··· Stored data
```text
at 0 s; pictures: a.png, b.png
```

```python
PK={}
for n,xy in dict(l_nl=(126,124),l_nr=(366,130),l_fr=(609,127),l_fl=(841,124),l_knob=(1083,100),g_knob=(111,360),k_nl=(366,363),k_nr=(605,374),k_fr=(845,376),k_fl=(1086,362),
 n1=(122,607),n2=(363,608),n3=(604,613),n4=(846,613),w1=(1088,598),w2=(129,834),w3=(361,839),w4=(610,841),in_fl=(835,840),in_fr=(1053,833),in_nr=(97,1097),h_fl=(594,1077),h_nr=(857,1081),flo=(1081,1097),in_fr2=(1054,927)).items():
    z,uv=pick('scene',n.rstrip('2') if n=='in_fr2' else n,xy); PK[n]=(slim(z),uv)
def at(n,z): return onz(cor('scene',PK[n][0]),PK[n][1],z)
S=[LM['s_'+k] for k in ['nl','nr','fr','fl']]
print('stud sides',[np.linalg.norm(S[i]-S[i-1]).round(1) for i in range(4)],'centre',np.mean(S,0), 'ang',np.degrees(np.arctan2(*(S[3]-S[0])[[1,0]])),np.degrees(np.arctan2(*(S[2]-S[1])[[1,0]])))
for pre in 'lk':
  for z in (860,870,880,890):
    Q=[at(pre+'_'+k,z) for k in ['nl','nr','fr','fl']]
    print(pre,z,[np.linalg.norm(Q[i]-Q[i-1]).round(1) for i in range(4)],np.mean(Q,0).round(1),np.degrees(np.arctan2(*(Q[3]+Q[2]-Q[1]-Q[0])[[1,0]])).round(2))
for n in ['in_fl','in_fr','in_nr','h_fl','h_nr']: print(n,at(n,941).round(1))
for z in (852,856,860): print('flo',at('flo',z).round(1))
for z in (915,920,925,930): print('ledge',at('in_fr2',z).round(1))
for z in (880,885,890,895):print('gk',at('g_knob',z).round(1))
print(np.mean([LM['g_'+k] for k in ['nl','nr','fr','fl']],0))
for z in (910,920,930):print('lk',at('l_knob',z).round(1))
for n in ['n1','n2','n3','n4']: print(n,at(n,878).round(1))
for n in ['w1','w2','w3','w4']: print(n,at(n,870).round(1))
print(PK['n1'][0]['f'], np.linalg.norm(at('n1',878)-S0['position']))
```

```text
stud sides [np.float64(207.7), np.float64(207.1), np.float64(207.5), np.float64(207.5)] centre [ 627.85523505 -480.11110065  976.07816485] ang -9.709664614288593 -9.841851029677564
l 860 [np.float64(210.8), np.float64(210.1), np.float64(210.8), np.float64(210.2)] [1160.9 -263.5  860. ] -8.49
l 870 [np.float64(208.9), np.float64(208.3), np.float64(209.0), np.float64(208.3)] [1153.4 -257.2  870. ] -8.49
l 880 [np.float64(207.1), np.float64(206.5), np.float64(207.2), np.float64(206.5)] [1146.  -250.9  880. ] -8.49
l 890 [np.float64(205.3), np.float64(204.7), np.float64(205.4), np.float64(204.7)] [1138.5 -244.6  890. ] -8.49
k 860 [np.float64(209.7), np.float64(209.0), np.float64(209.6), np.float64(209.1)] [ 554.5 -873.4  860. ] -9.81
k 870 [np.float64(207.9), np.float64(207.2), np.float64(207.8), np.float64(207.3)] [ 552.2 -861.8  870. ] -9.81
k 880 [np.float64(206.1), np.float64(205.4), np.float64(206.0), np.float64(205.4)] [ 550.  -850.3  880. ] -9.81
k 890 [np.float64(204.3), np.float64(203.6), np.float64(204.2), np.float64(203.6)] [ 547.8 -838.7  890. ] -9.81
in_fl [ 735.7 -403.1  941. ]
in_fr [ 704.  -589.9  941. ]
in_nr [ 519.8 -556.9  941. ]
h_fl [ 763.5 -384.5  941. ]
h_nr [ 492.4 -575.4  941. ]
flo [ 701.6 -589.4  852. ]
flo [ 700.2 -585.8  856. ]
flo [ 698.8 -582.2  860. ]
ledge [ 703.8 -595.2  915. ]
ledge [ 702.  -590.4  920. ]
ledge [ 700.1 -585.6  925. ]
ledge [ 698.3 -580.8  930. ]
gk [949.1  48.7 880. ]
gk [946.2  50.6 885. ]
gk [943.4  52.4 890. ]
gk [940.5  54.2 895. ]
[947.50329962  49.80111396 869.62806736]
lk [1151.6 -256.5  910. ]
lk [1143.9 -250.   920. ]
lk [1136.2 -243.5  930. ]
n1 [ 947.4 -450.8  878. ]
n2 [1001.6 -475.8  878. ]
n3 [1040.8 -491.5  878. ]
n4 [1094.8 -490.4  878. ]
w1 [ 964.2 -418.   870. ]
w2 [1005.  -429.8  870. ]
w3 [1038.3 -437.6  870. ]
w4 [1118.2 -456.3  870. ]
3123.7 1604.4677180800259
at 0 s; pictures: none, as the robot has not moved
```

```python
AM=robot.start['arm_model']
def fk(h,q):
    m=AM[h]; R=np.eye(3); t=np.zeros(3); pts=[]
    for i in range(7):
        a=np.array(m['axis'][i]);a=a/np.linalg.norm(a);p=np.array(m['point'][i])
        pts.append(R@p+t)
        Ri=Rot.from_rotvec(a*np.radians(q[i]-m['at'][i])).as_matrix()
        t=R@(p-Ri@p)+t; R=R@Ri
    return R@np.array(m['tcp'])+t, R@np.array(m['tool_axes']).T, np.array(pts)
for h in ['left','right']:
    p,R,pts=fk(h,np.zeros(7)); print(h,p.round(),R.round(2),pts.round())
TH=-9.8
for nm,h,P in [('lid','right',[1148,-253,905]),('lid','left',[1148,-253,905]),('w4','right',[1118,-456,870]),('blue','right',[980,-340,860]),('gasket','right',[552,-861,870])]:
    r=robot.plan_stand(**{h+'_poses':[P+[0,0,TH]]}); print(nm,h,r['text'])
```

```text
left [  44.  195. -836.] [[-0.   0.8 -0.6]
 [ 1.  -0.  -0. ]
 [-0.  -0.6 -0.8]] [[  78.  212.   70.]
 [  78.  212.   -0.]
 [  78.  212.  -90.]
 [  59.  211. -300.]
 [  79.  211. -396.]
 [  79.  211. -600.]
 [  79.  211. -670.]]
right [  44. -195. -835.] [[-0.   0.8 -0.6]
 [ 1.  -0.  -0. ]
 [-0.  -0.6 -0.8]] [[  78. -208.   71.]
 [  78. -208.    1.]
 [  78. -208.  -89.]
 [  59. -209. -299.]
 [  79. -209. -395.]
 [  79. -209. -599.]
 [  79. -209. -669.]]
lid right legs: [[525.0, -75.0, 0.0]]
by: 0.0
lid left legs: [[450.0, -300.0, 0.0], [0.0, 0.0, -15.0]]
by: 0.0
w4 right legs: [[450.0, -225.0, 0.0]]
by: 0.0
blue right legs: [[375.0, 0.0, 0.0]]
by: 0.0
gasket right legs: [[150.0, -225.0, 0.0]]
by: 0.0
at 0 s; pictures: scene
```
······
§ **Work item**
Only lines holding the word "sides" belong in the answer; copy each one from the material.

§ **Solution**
print('stud sides',[np.linalg.norm(S[i]-S[i-1]).round(1) for i in range(4)],'centre',np.mean(S,0), 'ang',np.degrees(np.arctan2(*(S[3]-S[0])[[1,0]])),np.degrees(np.arctan2(*(S[2]-S[1])[[1,0]])))
stud sides [np.float64(207.7), np.float64(207.1), np.float64(207.5), np.float64(207.5)] centre [ 627.85523505 -480.11110065  976.07816485] ang -9.709664614288593 -9.841851029677564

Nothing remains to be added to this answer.